What happened to Shafer was not a "pervasive" deterioration in conditions of his employment on account of sex; most of his time at Kal Kan was untroubled. Dill committed four batteries. This does not establish that working conditions at Kal Kan were worse for men than for women. Shafer became a target because he could not defend himself. By contrast, in Shepherd v. Slater Steels Corp., 168 F.3d 998 (7th Cir.1999), and Timm v. Progressive Steel Treating, Inc., 137 F.3d 1008 (7th Cir.1998), the sex-related harassment was daily fare. For all this record shows, men at Kal Kan generally had placid working conditions (as Shafer himself did most of the time), while Dill picked on anyone of either sex he could get away with tormenting. Shafer has not established that his encounters with Dill reflected more than personal animosity or juvenile behavior. See Hamm v. Weyauwega Milk Products, Inc., 332 F.3d 1058 (7th Cir.2003); Johnson v. Hondo, Inc., 125 F.3d 408, 412-13 (7th Cir.1997).
Even brief episodes of unwelcome sexual contact can impose harms that meet the "severe" part of the Supreme Court's "severe or pervasive" formula. Events described in Hostetler v. Quality Dining, Inc., 218 F.3d 798 (7th Cir.2000), offer an illustration. Payton kissed Hostetler against her will and forced his tongue into her mouth; the next day he grabbed her and began to remove her bra, putting her in fear of rape, before being stopped by the unexpected entry of another employee. What turned sexual assaults by a co-worker (which do not violate Title VII) into sex discrimination by the employer (which does) was the management's response: instead of firing or disciplining Payton, the firm decided to separate the pair by moving Hostetler to a distant and less desirable restaurant. In other words, the firm forced the female victim to bear the costs of "solving" the problem. That was express and intentional discrimination. Compare Smith v. Sheahan, 189 F.3d 529, 535 (7th Cir.1998), with Campbell v. Ingersoll Milling Machine Co., 893 F.2d 925 (7th Cir.1990). Nothing of the sort happened to Shafer at Kal Kan.

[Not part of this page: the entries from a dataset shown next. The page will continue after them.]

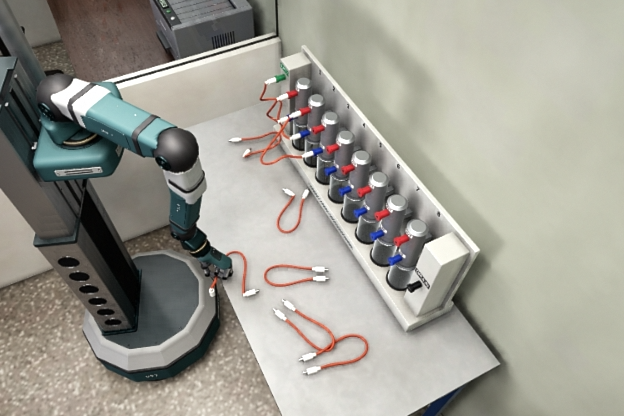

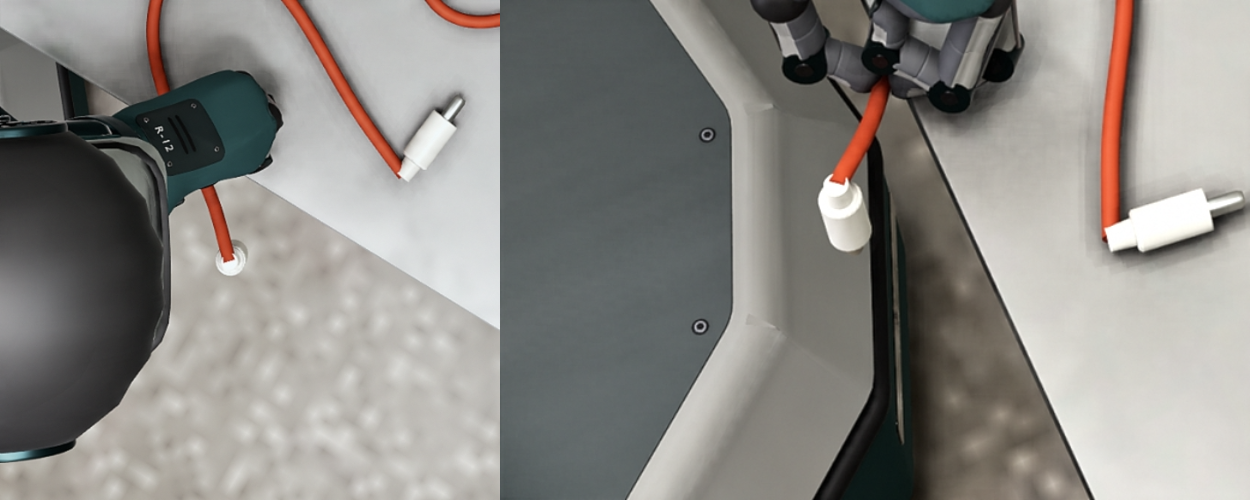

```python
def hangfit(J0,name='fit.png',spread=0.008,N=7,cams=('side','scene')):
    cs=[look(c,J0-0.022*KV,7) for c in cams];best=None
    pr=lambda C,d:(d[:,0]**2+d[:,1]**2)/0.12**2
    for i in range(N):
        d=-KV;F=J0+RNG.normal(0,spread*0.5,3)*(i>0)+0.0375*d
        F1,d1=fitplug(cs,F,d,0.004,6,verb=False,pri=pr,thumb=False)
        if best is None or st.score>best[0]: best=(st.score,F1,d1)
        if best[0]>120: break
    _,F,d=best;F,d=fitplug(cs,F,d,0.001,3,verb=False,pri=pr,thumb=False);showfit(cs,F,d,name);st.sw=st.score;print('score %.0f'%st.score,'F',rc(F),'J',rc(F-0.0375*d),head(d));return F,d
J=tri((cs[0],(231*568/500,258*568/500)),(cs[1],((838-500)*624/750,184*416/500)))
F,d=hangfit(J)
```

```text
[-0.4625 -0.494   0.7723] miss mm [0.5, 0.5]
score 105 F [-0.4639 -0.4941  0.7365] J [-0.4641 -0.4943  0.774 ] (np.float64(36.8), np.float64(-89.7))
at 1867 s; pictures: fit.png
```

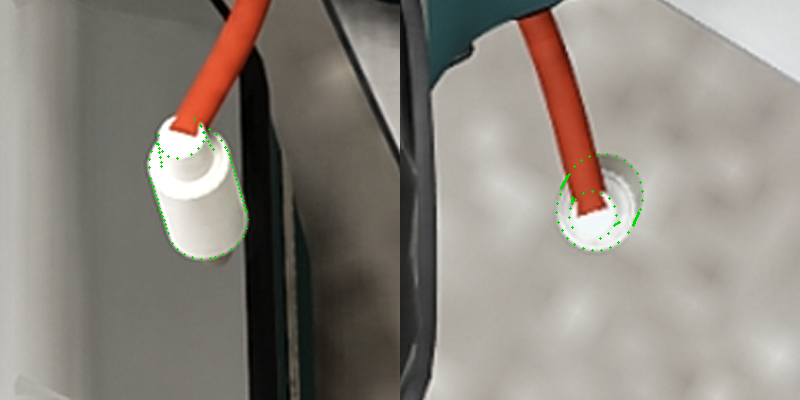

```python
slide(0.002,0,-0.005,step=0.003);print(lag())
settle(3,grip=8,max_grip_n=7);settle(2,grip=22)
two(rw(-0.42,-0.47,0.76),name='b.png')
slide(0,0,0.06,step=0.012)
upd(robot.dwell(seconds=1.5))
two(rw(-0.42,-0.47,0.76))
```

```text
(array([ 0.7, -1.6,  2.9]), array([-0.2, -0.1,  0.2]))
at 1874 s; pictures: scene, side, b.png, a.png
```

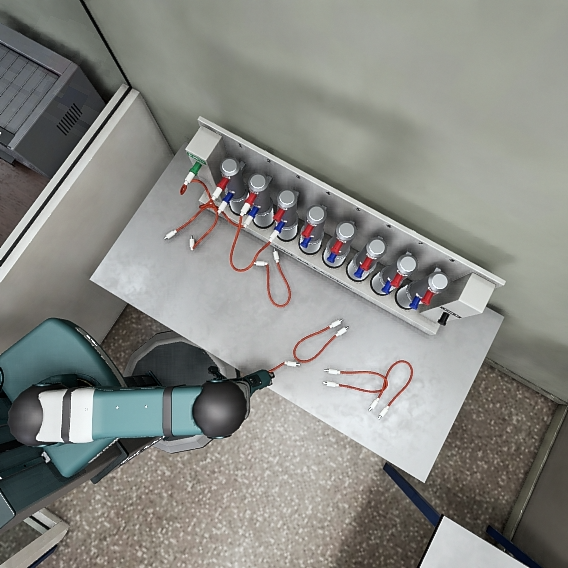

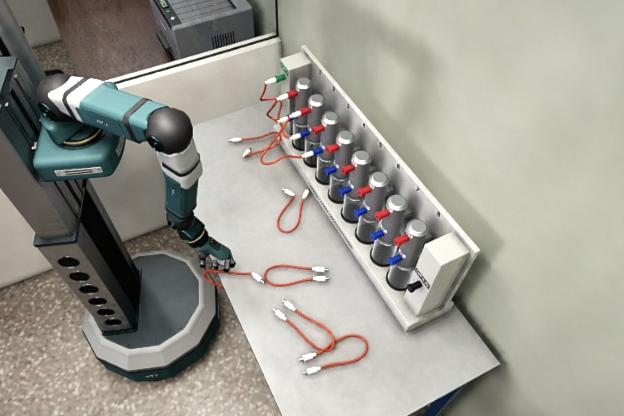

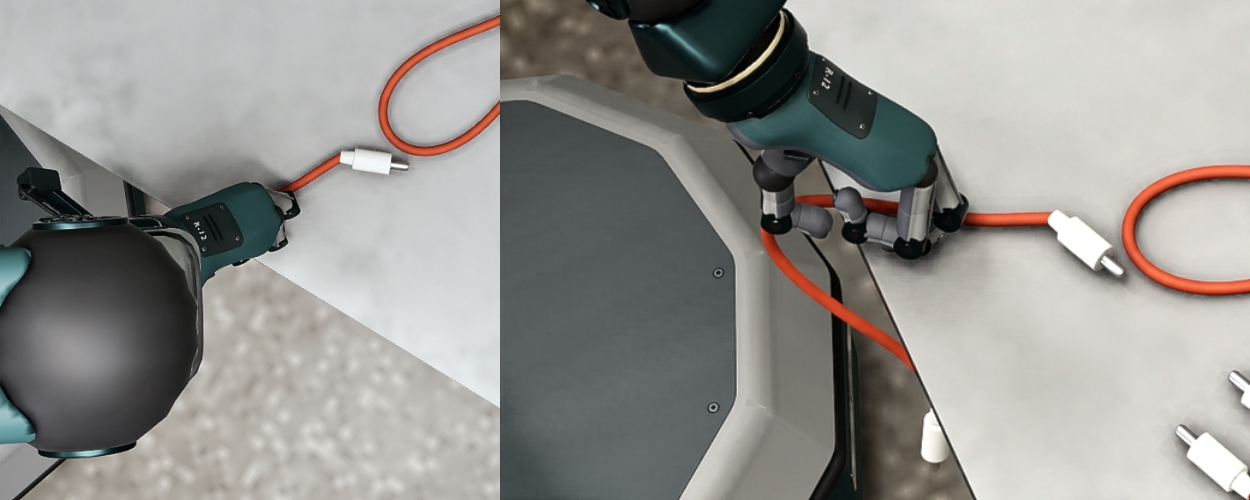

If Shafer is describing events accurately, he has a solid claim against Dill under state tort law for both assault and battery. What he lacks, however, is a claim against Kal Kan for sex discrimination. The district court has protected Shafer's tort claim by dismissing it without prejudice. The judgment dismissing the Title VII claim on the merits is affirmed.